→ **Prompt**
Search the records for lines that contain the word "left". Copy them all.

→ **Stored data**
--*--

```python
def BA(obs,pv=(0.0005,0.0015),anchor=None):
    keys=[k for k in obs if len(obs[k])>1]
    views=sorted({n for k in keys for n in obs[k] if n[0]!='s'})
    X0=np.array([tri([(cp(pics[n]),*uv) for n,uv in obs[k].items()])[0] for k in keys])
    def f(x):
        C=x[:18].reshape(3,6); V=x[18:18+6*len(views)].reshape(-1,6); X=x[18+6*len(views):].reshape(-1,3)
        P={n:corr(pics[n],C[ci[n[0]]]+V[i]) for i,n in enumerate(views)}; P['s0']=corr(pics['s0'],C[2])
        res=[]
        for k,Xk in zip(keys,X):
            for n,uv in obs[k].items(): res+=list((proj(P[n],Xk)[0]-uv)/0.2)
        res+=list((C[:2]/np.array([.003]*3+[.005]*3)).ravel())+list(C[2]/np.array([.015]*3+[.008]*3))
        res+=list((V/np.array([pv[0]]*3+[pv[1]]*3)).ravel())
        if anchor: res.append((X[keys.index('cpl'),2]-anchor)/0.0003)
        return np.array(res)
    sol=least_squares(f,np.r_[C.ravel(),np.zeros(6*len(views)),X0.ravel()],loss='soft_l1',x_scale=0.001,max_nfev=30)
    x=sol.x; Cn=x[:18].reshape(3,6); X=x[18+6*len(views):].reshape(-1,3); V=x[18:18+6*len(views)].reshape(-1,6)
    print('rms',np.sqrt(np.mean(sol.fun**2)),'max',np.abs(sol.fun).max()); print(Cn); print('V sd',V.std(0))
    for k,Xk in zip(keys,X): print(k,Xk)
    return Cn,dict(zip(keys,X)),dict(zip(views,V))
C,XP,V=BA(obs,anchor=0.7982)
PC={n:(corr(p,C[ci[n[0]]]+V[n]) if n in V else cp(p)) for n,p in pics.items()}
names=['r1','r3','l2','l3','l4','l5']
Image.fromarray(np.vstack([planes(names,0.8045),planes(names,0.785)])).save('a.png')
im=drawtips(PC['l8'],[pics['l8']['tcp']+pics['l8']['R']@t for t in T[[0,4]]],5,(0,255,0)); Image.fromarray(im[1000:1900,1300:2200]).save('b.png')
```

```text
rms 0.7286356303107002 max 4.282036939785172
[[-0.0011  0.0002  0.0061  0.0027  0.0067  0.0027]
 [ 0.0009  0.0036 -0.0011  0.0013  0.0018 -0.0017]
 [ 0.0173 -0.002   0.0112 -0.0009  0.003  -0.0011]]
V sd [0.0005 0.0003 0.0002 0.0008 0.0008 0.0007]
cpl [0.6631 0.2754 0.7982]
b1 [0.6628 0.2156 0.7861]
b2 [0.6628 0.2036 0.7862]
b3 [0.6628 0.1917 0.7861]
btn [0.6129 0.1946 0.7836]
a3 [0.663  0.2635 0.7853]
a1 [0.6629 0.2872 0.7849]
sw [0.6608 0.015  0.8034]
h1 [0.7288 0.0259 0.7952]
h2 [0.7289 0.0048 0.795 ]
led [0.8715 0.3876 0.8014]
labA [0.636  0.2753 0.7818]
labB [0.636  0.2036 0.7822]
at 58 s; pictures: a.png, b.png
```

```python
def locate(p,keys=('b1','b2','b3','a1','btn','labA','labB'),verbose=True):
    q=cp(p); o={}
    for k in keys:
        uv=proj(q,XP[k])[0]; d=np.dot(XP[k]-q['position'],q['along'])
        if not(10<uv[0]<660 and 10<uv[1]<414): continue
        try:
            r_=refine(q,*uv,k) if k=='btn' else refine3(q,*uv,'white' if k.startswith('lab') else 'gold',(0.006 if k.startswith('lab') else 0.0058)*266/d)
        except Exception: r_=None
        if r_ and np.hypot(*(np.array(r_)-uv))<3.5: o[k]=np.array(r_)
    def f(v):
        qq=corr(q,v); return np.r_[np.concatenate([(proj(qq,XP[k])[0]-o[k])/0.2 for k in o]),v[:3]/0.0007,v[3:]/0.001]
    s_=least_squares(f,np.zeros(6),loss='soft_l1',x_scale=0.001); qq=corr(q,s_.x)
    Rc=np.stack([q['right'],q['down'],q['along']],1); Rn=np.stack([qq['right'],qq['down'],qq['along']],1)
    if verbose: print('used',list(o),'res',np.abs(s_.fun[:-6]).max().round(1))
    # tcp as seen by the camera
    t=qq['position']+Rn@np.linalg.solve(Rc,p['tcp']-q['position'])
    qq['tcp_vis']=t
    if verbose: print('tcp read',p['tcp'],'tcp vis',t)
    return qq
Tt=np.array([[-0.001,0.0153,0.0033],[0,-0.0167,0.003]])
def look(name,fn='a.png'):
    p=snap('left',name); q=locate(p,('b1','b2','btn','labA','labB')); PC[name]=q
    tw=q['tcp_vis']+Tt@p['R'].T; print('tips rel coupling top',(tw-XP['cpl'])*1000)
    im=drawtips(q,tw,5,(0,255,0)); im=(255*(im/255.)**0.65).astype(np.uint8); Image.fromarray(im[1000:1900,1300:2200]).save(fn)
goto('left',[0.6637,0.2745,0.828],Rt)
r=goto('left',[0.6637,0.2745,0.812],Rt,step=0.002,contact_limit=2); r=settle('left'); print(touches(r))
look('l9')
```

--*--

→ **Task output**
    p=snap('left',name); q=locate(p,('b1','b2','btn','labA','labB')); PC[name]=q
goto('left',[0.6637,0.2745,0.828],Rt)
r=goto('left',[0.6637,0.2745,0.812],Rt,step=0.002,contact_limit=2); r=settle('left'); print(touches(r))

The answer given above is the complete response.